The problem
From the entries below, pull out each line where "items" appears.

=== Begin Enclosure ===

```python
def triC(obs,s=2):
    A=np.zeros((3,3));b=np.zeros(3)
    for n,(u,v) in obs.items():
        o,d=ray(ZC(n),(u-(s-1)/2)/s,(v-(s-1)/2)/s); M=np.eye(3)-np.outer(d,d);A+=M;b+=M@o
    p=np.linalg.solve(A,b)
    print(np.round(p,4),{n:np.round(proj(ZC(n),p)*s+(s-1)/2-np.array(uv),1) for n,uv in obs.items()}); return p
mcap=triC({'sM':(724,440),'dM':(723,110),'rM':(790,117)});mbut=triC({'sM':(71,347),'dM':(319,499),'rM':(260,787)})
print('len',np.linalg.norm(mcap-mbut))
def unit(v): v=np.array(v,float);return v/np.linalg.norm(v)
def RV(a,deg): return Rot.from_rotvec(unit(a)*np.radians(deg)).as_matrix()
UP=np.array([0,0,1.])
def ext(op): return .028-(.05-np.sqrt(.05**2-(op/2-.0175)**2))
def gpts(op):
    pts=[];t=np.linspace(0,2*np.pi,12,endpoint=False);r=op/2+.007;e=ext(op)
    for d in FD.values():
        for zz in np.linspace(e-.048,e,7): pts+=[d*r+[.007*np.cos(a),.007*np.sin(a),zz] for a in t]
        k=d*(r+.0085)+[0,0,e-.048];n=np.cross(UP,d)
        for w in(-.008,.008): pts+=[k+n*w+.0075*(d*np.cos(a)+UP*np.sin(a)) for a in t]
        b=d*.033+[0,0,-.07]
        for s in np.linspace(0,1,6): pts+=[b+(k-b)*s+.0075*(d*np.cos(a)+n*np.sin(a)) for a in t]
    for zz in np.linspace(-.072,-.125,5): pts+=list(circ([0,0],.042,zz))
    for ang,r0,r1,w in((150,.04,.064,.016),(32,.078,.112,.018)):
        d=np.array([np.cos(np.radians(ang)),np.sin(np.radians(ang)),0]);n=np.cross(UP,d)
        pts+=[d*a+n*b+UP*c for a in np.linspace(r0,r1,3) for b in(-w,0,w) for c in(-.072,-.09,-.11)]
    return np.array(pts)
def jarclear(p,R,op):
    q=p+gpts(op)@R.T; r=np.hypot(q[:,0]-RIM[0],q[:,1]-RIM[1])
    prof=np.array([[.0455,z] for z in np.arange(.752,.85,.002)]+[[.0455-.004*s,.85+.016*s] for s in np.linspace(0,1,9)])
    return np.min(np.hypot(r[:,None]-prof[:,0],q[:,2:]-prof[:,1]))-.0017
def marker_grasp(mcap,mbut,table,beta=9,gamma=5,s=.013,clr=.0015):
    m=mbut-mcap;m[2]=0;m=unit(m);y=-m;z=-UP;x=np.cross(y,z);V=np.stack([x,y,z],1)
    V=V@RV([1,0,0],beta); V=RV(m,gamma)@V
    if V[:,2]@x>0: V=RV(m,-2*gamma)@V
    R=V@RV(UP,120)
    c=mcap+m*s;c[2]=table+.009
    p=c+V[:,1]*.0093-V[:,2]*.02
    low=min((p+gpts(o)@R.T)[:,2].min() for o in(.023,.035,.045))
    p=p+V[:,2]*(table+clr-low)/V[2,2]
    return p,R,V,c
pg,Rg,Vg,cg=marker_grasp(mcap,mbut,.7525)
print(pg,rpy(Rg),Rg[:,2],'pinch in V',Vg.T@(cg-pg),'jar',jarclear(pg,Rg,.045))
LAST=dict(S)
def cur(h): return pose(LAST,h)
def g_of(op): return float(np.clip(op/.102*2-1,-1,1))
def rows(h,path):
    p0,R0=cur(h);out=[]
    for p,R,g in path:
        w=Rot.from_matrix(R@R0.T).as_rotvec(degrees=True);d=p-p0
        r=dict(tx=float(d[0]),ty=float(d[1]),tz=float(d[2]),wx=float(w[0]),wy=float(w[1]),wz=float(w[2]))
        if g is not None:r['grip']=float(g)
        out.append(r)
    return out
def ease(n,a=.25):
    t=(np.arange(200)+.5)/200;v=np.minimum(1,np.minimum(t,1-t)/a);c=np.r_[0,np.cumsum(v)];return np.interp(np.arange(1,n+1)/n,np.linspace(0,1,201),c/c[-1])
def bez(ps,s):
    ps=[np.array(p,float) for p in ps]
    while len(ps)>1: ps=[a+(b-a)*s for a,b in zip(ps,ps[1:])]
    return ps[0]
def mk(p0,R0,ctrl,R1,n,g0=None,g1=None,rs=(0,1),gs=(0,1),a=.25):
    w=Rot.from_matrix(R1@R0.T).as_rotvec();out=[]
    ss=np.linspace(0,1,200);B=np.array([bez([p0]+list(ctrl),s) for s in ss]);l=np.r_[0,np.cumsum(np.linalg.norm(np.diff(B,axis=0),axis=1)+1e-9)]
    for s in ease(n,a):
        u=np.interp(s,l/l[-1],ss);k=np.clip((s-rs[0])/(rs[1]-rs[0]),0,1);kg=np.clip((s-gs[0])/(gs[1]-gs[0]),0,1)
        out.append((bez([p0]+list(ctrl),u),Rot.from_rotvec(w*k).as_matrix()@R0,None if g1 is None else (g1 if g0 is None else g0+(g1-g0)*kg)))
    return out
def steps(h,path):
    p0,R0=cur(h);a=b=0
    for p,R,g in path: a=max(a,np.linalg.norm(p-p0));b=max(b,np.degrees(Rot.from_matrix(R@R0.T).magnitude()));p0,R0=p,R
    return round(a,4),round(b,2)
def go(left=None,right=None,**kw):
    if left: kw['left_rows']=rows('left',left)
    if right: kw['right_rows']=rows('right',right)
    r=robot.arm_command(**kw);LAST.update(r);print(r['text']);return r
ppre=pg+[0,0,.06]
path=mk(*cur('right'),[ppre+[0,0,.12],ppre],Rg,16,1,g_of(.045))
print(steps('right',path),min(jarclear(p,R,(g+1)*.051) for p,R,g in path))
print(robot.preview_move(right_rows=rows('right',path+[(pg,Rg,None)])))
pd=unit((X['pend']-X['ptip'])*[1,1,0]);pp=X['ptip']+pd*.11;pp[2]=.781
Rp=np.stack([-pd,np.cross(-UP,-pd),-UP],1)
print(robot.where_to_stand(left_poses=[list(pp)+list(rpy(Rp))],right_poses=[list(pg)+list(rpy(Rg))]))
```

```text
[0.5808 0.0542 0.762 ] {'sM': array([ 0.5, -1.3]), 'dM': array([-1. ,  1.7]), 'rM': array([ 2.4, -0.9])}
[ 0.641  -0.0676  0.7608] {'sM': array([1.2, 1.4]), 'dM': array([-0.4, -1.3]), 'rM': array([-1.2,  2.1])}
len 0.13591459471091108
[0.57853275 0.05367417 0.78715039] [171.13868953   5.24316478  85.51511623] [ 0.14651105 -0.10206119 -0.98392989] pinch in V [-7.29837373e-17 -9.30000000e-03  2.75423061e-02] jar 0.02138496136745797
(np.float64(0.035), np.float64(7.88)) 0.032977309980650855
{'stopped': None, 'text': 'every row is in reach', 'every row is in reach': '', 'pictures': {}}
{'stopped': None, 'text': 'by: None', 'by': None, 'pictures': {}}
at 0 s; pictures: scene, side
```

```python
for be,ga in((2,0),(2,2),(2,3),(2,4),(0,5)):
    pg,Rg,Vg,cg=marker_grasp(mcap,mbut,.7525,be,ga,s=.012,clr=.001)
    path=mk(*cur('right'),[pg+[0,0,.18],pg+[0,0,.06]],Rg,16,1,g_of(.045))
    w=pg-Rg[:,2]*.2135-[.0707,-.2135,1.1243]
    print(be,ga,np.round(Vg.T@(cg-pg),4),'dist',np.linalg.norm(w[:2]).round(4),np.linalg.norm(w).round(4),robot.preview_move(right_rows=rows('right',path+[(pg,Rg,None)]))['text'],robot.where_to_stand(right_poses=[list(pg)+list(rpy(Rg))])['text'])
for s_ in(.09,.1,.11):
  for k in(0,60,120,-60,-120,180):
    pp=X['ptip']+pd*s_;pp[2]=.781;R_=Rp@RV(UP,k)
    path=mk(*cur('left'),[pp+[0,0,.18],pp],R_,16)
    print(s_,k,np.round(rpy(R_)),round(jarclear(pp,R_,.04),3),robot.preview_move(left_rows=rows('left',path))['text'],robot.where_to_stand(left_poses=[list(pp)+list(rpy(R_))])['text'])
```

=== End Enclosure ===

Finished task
    for n,(u,v) in obs.items():
    print(np.round(p,4),{n:np.round(proj(ZC(n),p)*s+(s-1)/2-np.array(uv),1) for n,uv in obs.items()}); return p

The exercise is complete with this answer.